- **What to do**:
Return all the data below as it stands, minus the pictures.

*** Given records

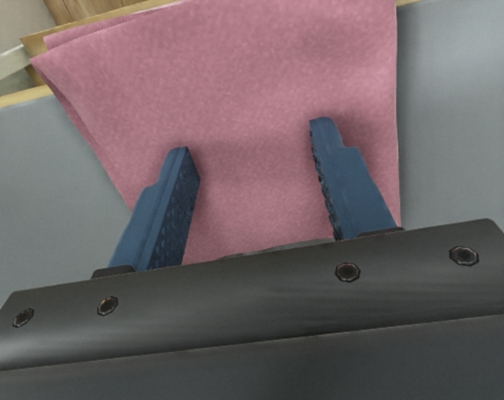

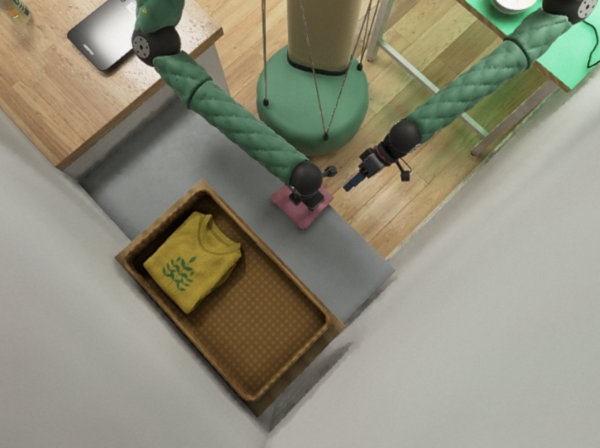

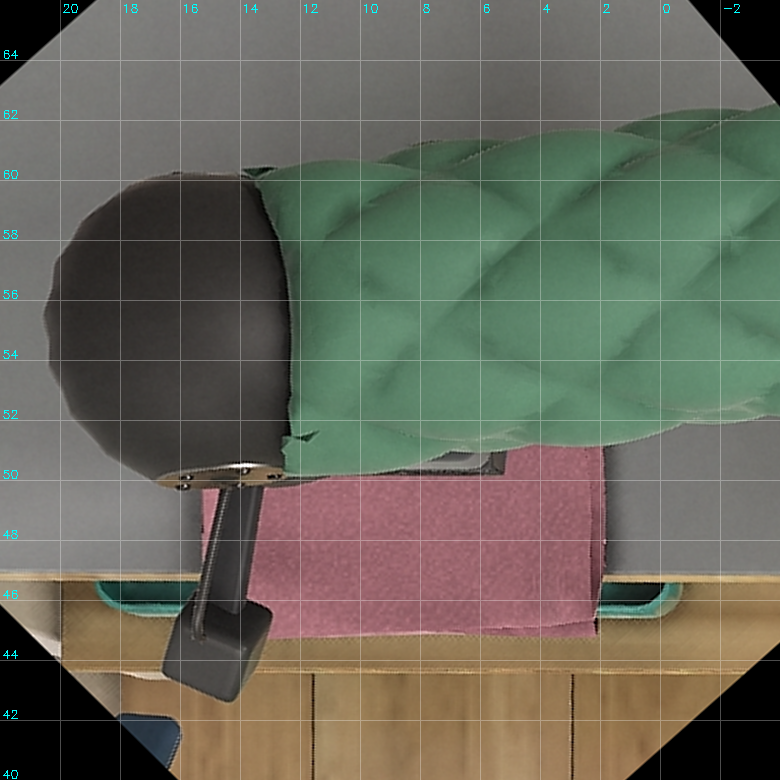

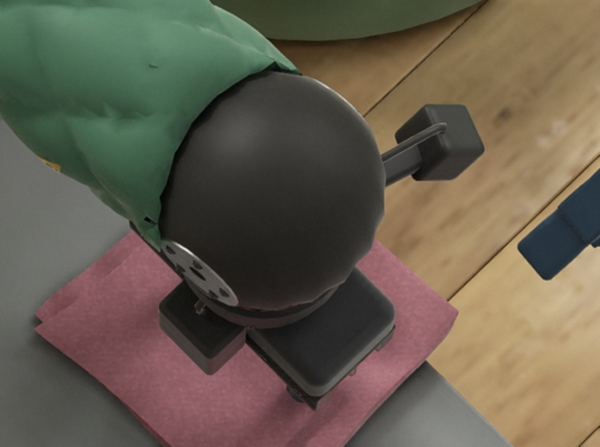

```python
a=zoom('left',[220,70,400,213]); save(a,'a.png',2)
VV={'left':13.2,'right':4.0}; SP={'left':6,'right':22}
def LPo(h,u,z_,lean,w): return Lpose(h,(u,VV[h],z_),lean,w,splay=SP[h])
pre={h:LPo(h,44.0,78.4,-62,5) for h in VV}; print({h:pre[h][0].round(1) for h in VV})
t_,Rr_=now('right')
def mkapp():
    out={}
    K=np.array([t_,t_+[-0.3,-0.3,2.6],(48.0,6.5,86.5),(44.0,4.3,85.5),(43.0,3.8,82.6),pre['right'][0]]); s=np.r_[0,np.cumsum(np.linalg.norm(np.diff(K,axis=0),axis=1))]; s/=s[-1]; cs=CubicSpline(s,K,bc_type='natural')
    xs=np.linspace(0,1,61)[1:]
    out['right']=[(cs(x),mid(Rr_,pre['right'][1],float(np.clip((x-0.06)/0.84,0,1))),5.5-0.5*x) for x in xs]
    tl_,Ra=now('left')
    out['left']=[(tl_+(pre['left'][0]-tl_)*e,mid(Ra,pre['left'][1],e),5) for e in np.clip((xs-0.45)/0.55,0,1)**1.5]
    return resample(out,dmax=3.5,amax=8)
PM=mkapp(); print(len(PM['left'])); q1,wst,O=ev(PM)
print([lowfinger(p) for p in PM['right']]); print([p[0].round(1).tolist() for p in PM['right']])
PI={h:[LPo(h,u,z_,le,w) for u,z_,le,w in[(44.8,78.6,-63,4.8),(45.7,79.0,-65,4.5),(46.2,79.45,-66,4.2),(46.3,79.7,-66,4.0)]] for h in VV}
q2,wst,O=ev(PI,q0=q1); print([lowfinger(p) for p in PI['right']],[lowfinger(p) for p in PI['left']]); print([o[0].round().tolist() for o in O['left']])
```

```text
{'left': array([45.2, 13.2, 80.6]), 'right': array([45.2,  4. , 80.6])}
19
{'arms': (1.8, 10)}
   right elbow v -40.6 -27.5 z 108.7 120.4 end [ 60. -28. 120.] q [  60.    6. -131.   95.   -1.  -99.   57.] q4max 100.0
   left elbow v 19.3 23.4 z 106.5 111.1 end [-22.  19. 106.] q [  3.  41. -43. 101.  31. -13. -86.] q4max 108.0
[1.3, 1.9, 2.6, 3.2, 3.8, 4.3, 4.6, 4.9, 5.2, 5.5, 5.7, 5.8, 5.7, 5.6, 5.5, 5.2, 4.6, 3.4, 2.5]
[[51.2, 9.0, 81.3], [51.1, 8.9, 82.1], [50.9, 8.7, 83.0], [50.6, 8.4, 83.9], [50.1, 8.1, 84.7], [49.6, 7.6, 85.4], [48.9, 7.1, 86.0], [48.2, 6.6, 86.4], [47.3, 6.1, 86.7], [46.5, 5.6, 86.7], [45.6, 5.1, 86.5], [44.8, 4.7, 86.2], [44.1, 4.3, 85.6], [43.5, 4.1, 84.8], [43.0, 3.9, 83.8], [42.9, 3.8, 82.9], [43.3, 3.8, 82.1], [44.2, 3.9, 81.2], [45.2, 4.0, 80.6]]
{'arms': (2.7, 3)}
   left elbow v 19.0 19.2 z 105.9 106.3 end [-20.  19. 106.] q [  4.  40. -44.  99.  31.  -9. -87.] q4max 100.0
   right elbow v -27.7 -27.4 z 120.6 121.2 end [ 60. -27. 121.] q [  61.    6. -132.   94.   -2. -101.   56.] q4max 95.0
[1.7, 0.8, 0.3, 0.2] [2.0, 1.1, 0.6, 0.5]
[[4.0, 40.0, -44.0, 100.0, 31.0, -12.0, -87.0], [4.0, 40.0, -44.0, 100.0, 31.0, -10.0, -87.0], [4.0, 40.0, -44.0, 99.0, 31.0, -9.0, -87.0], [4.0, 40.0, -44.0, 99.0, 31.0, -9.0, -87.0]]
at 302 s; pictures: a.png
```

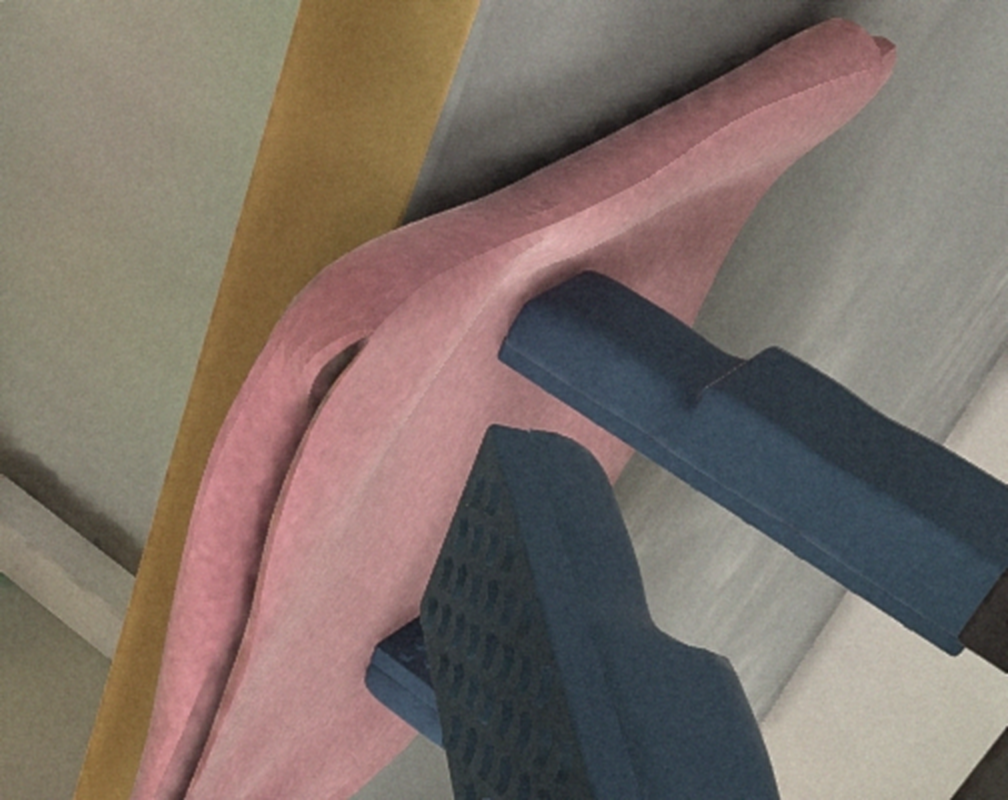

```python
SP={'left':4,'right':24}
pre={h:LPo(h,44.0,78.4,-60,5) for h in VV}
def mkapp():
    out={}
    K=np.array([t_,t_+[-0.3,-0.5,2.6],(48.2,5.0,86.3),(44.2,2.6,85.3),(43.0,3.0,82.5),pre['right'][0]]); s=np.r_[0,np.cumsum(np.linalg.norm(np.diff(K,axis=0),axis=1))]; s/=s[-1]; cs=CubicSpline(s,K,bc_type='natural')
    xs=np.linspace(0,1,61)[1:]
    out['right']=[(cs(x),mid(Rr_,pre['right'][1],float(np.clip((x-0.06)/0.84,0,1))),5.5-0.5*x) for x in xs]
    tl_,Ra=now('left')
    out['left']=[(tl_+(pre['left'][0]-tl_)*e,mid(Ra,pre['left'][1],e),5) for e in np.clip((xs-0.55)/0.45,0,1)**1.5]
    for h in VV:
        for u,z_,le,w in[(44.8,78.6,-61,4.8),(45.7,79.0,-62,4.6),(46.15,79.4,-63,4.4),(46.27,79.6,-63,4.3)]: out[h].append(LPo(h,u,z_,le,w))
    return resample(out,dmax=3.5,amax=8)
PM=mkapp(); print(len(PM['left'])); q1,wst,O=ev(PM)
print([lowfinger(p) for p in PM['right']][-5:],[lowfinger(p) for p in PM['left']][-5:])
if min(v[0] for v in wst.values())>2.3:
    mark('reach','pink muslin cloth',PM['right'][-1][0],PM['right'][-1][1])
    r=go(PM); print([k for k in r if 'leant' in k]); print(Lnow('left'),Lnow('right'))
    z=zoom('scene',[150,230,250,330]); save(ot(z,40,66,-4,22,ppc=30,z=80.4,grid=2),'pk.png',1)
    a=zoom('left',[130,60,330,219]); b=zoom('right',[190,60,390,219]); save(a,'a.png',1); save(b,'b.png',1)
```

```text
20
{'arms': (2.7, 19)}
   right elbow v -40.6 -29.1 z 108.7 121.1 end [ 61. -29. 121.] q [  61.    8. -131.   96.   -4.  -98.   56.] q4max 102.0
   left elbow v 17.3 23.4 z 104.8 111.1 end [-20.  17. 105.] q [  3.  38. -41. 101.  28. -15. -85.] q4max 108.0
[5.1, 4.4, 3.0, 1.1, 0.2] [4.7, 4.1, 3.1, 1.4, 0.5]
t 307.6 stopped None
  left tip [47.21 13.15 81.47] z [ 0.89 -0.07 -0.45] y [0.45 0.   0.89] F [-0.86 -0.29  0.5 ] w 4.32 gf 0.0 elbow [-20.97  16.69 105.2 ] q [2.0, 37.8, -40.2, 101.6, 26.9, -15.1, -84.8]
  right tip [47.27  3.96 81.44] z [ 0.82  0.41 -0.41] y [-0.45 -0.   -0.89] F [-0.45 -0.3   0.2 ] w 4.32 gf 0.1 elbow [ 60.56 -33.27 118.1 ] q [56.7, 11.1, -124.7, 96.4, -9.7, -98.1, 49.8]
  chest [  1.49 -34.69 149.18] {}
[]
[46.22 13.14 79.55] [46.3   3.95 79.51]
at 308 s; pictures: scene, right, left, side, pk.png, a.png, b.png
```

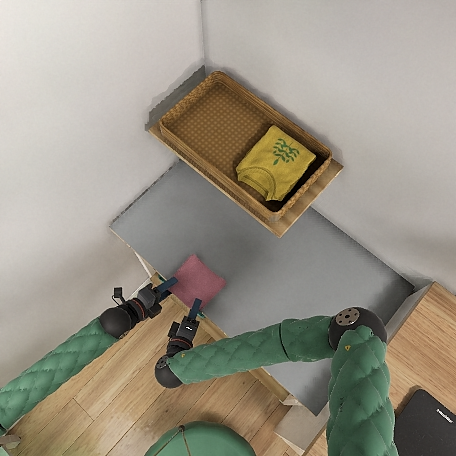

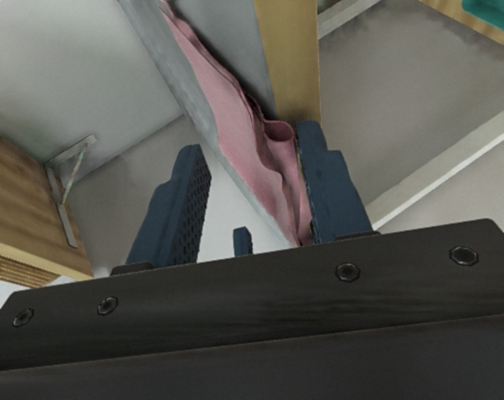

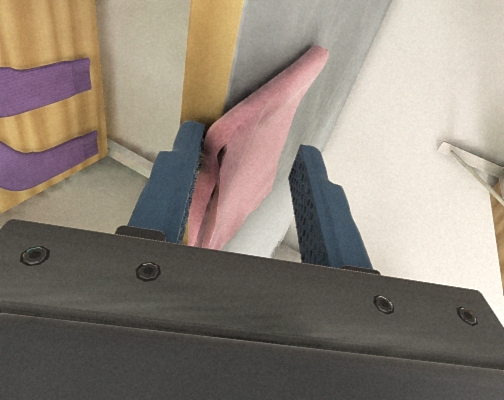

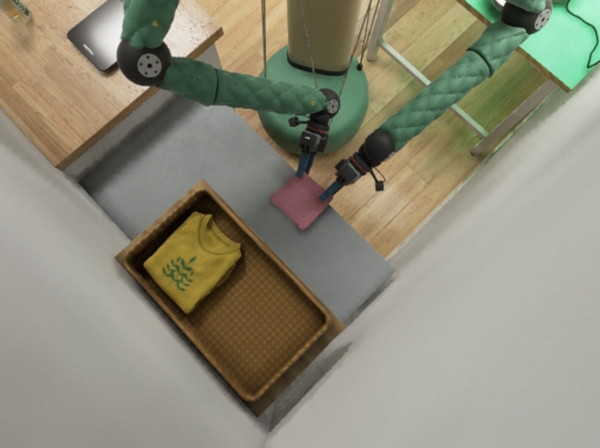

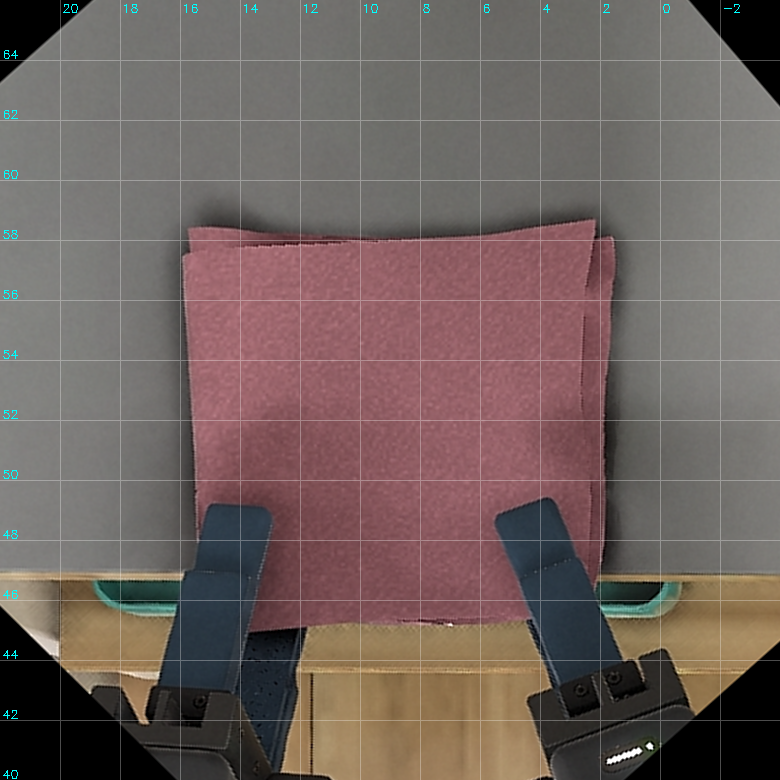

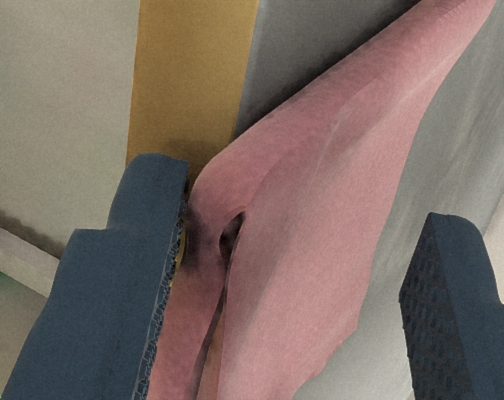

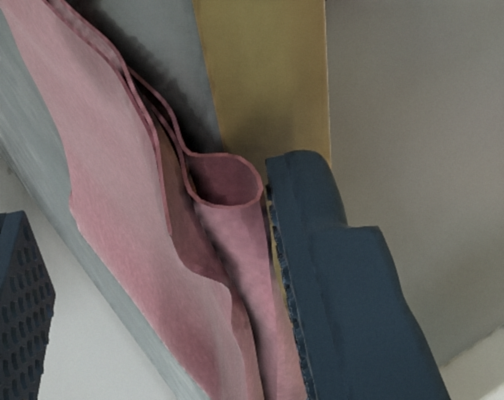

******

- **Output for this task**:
```python
a=zoom('left',[220,70,400,213]); save(a,'a.png',2)
VV={'left':13.2,'right':4.0}; SP={'left':6,'right':22}
def LPo(h,u,z_,lean,w): return Lpose(h,(u,VV[h],z_),lean,w,splay=SP[h])
pre={h:LPo(h,44.0,78.4,-62,5) for h in VV}; print({h:pre[h][0].round(1) for h in VV})
t_,Rr_=now('right')
def mkapp():
    out={}
    K=np.array([t_,t_+[-0.3,-0.3,2.6],(48.0,6.5,86.5),(44.0,4.3,85.5),(43.0,3.8,82.6),pre['right'][0]]); s=np.r_[0,np.cumsum(np.linalg.norm(np.diff(K,axis=0),axis=1))]; s/=s[-1]; cs=CubicSpline(s,K,bc_type='natural')
    xs=np.linspace(0,1,61)[1:]
    out['right']=[(cs(x),mid(Rr_,pre['right'][1],float(np.clip((x-0.06)/0.84,0,1))),5.5-0.5*x) for x in xs]
    tl_,Ra=now('left')
    out['left']=[(tl_+(pre['left'][0]-tl_)*e,mid(Ra,pre['left'][1],e),5) for e in np.clip((xs-0.45)/0.55,0,1)**1.5]
    return resample(out,dmax=3.5,amax=8)
PM=mkapp(); print(len(PM['left'])); q1,wst,O=ev(PM)
print([lowfinger(p) for p in PM['right']]); print([p[0].round(1).tolist() for p in PM['right']])
PI={h:[LPo(h,u,z_,le,w) for u,z_,le,w in[(44.8,78.6,-63,4.8),(45.7,79.0,-65,4.5),(46.2,79.45,-66,4.2),(46.3,79.7,-66,4.0)]] for h in VV}
q2,wst,O=ev(PI,q0=q1); print([lowfinger(p) for p in PI['right']],[lowfinger(p) for p in PI['left']]); print([o[0].round().tolist() for o in O['left']])
```

```text
{'left': array([45.2, 13.2, 80.6]), 'right': array([45.2,  4. , 80.6])}
19
{'arms': (1.8, 10)}
   right elbow v -40.6 -27.5 z 108.7 120.4 end [ 60. -28. 120.] q [  60.    6. -131.   95.   -1.  -99.   57.] q4max 100.0
   left elbow v 19.3 23.4 z 106.5 111.1 end [-22.  19. 106.] q [  3.  41. -43. 101.  31. -13. -86.] q4max 108.0
[1.3, 1.9, 2.6, 3.2, 3.8, 4.3, 4.6, 4.9, 5.2, 5.5, 5.7, 5.8, 5.7, 5.6, 5.5, 5.2, 4.6, 3.4, 2.5]
[[51.2, 9.0, 81.3], [51.1, 8.9, 82.1], [50.9, 8.7, 83.0], [50.6, 8.4, 83.9], [50.1, 8.1, 84.7], [49.6, 7.6, 85.4], [48.9, 7.1, 86.0], [48.2, 6.6, 86.4], [47.3, 6.1, 86.7], [46.5, 5.6, 86.7], [45.6, 5.1, 86.5], [44.8, 4.7, 86.2], [44.1, 4.3, 85.6], [43.5, 4.1, 84.8], [43.0, 3.9, 83.8], [42.9, 3.8, 82.9], [43.3, 3.8, 82.1], [44.2, 3.9, 81.2], [45.2, 4.0, 80.6]]
{'arms': (2.7, 3)}
   left elbow v 19.0 19.2 z 105.9 106.3 end [-20.  19. 106.] q [  4.  40. -44.  99.  31.  -9. -87.] q4max 100.0
   right elbow v -27.7 -27.4 z 120.6 121.2 end [ 60. -27. 121.] q [  61.    6. -132.   94.   -2. -101.   56.] q4max 95.0
[1.7, 0.8, 0.3, 0.2] [2.0, 1.1, 0.6, 0.5]
[[4.0, 40.0, -44.0, 100.0, 31.0, -12.0, -87.0], [4.0, 40.0, -44.0, 100.0, 31.0, -10.0, -87.0], [4.0, 40.0, -44.0, 99.0, 31.0, -9.0, -87.0], [4.0, 40.0, -44.0, 99.0, 31.0, -9.0, -87.0]]
at 302 s; pictures: a.png
```


```python
SP={'left':4,'right':24}
pre={h:LPo(h,44.0,78.4,-60,5) for h in VV}
def mkapp():
    out={}
    K=np.array([t_,t_+[-0.3,-0.5,2.6],(48.2,5.0,86.3),(44.2,2.6,85.3),(43.0,3.0,82.5),pre['right'][0]]); s=np.r_[0,np.cumsum(np.linalg.norm(np.diff(K,axis=0),axis=1))]; s/=s[-1]; cs=CubicSpline(s,K,bc_type='natural')
    xs=np.linspace(0,1,61)[1:]
    out['right']=[(cs(x),mid(Rr_,pre['right'][1],float(np.clip((x-0.06)/0.84,0,1))),5.5-0.5*x) for x in xs]
    tl_,Ra=now('left')
    out['left']=[(tl_+(pre['left'][0]-tl_)*e,mid(Ra,pre['left'][1],e),5) for e in np.clip((xs-0.55)/0.45,0,1)**1.5]
    for h in VV:
        for u,z_,le,w in[(44.8,78.6,-61,4.8),(45.7,79.0,-62,4.6),(46.15,79.4,-63,4.4),(46.27,79.6,-63,4.3)]: out[h].append(LPo(h,u,z_,le,w))
    return resample(out,dmax=3.5,amax=8)
PM=mkapp(); print(len(PM['left'])); q1,wst,O=ev(PM)
print([lowfinger(p) for p in PM['right']][-5:],[lowfinger(p) for p in PM['left']][-5:])
if min(v[0] for v in wst.values())>2.3:
    mark('reach','pink muslin cloth',PM['right'][-1][0],PM['right'][-1][1])
    r=go(PM); print([k for k in r if 'leant' in k]); print(Lnow('left'),Lnow('right'))
    z=zoom('scene',[150,230,250,330]); save(ot(z,40,66,-4,22,ppc=30,z=80.4,grid=2),'pk.png',1)
    a=zoom('left',[130,60,330,219]); b=zoom('right',[190,60,390,219]); save(a,'a.png',1); save(b,'b.png',1)
```

```text
20
{'arms': (2.7, 19)}
   right elbow v -40.6 -29.1 z 108.7 121.1 end [ 61. -29. 121.] q [  61.    8. -131.   96.   -4.  -98.   56.] q4max 102.0
   left elbow v 17.3 23.4 z 104.8 111.1 end [-20.  17. 105.] q [  3.  38. -41. 101.  28. -15. -85.] q4max 108.0
[5.1, 4.4, 3.0, 1.1, 0.2] [4.7, 4.1, 3.1, 1.4, 0.5]
t 307.6 stopped None
  left tip [47.21 13.15 81.47] z [ 0.89 -0.07 -0.45] y [0.45 0.   0.89] F [-0.86 -0.29  0.5 ] w 4.32 gf 0.0 elbow [-20.97  16.69 105.2 ] q [2.0, 37.8, -40.2, 101.6, 26.9, -15.1, -84.8]
  right tip [47.27  3.96 81.44] z [ 0.82  0.41 -0.41] y [-0.45 -0.   -0.89] F [-0.45 -0.3   0.2 ] w 4.32 gf 0.1 elbow [ 60.56 -33.27 118.1 ] q [56.7, 11.1, -124.7, 96.4, -9.7, -98.1, 49.8]
  chest [  1.49 -34.69 149.18] {}
[]
[46.22 13.14 79.55] [46.3   3.95 79.51]
at 308 s; pictures: scene, right, left, side, pk.png, a.png, b.png
```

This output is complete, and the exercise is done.